Il me semble essentiel de souligner que ces diagnostics, qui doivent être largement partagés, sont des outils incontournables qui doivent dépasser le cadre d'un projet précis et de son phasage. Au contraire, ils devraient constituer un préalable à toute action sur le territoire afin de tenir compte de tous les paramètres locaux et, in fine, d'élaborer des solutions sur mesure et, surtout, en lien avec tous les acteurs concernés et les habitants des territoires.

Sur mon territoire, par exemple, se trouve une centrale nucléaire. La question de la transition énergétique s'y pose évidemment en termes d'énergies renouvelables, mais aussi en termes d'emploi local, de tissu social et économique, et de qualité paysagère. Tous ces enjeux doivent être pris en considération en même temps. Nous devons, certes, accélérer la transition énergétique, mais sans pour autant nous précipiter. Il est de notre responsabilité de faire les bons choix, c'est-à-dire de choisir des projets durables, mais aussi acceptables. C'est pour cela que nous avons besoin d'études territoriales qui soient aussi complètes et objectives que possible.

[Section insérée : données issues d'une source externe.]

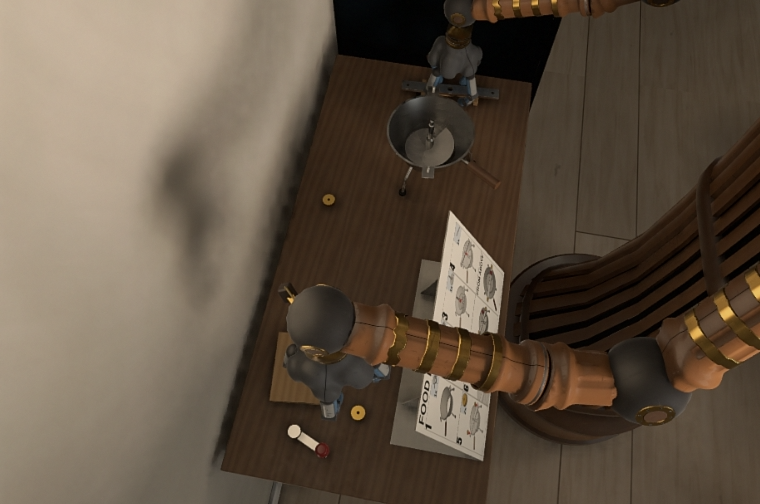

Comment le Gouvernement, en lien avec tous les acteurs de terrain et les collectivités locales, peut-il accompagner la mise en oeuvre de diagnostics territoriaux qui permettront le développement de projets efficients et surtout cohérents dans les territoires ?

Enfin, vous êtes tous les bienvenus en Haute-Gironde, à la centrale du Blayais, où nous pourrons échanger sur la nécessaire mixité et sur la transition énergétique !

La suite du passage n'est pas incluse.